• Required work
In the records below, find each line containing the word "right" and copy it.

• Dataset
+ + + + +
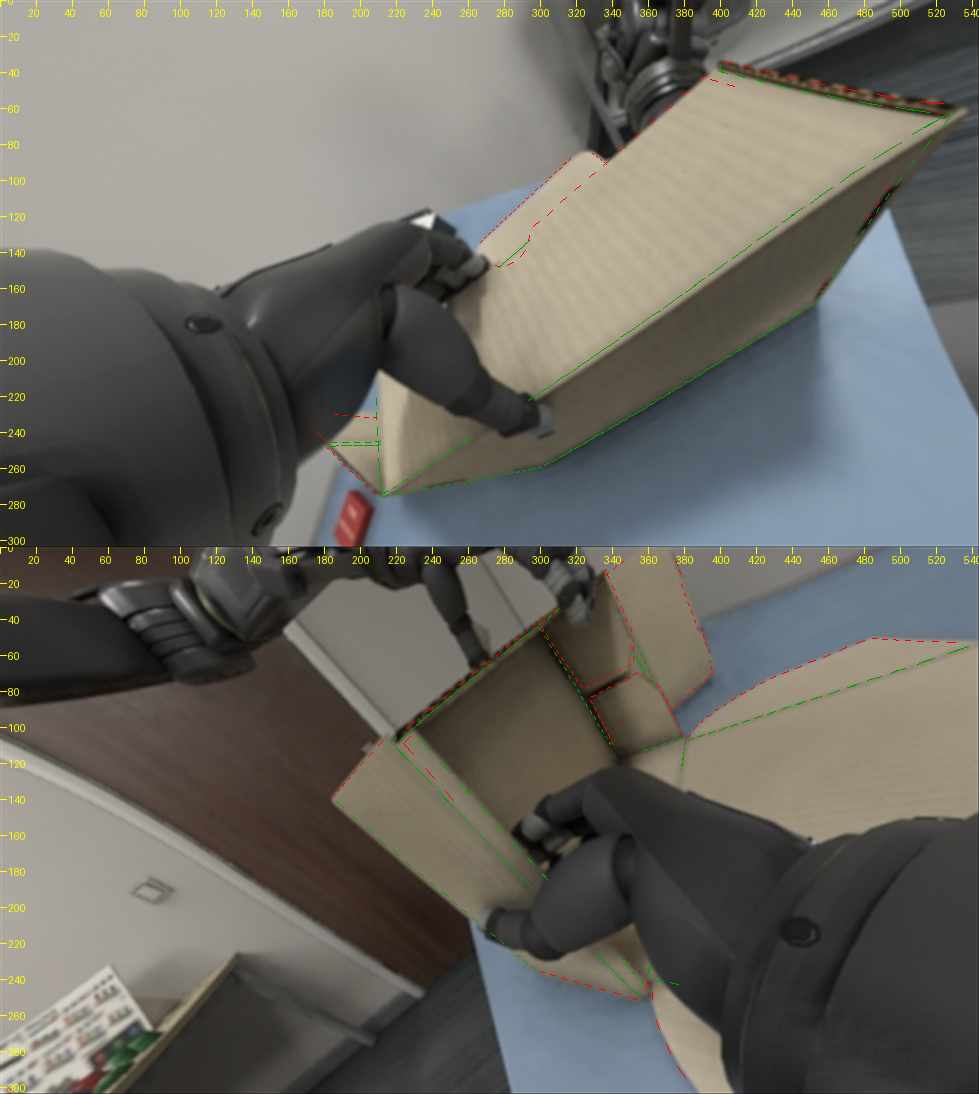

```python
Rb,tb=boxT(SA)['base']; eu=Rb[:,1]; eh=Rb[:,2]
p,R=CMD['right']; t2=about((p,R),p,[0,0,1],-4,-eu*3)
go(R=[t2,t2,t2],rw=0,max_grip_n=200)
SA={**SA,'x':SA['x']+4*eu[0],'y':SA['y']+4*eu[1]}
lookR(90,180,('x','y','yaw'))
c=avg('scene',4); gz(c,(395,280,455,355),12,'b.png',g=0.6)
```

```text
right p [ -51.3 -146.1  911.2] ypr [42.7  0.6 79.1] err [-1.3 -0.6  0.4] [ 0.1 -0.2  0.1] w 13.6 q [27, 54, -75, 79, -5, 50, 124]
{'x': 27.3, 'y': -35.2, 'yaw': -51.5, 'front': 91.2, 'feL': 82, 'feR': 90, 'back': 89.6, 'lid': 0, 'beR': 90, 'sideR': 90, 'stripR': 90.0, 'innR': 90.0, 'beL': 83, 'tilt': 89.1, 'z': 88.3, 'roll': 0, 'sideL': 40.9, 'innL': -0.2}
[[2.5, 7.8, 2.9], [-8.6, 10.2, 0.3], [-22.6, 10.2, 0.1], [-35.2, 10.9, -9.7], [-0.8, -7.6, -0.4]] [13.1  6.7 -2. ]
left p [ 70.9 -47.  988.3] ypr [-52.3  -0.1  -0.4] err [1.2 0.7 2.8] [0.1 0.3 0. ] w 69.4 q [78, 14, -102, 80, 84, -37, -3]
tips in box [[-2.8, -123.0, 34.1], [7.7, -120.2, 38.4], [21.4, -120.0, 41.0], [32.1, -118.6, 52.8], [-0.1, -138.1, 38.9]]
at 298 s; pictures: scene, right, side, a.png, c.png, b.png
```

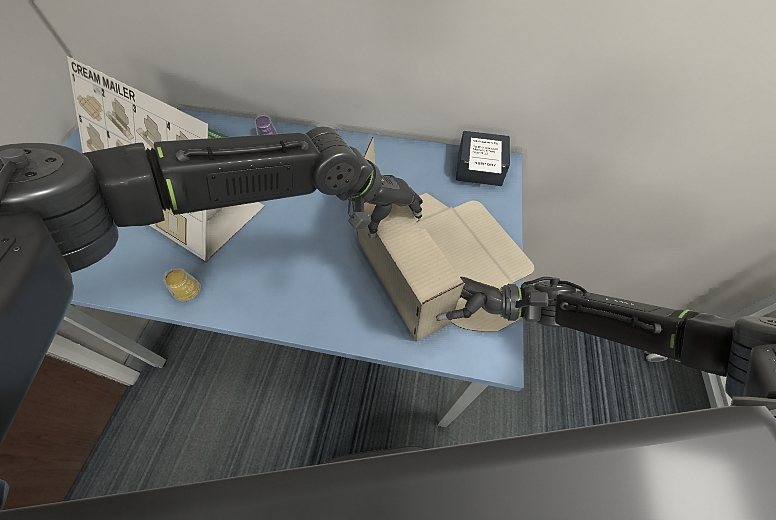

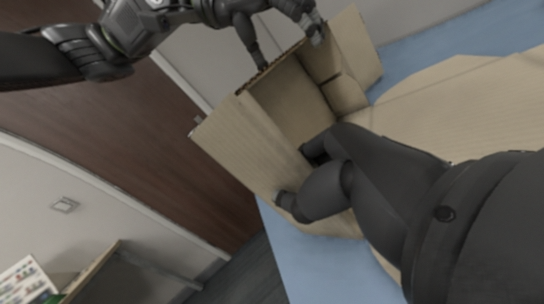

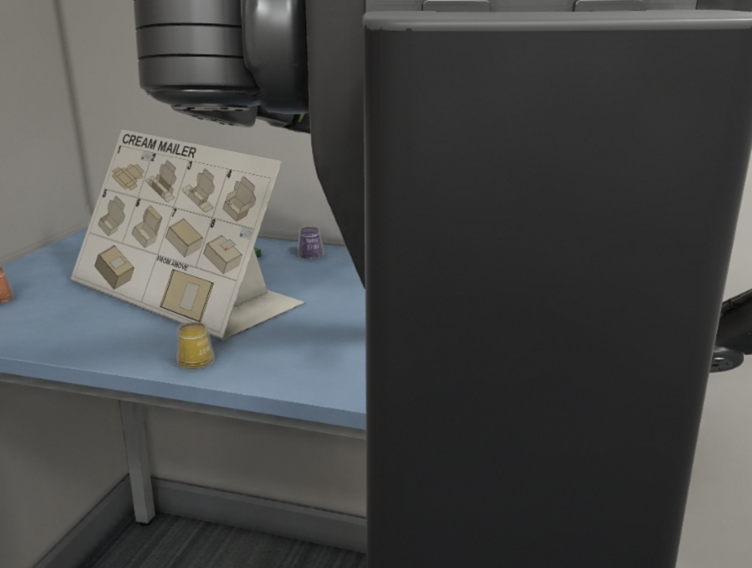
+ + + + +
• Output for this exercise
p,R=CMD['right']; t2=about((p,R),p,[0,0,1],-4,-eu*3)
right p [ -51.3 -146.1  911.2] ypr [42.7  0.6 79.1] err [-1.3 -0.6  0.4] [ 0.1 -0.2  0.1] w 13.6 q [27, 54, -75, 79, -5, 50, 124]
at 298 s; pictures: scene, right, side, a.png, c.png, b.png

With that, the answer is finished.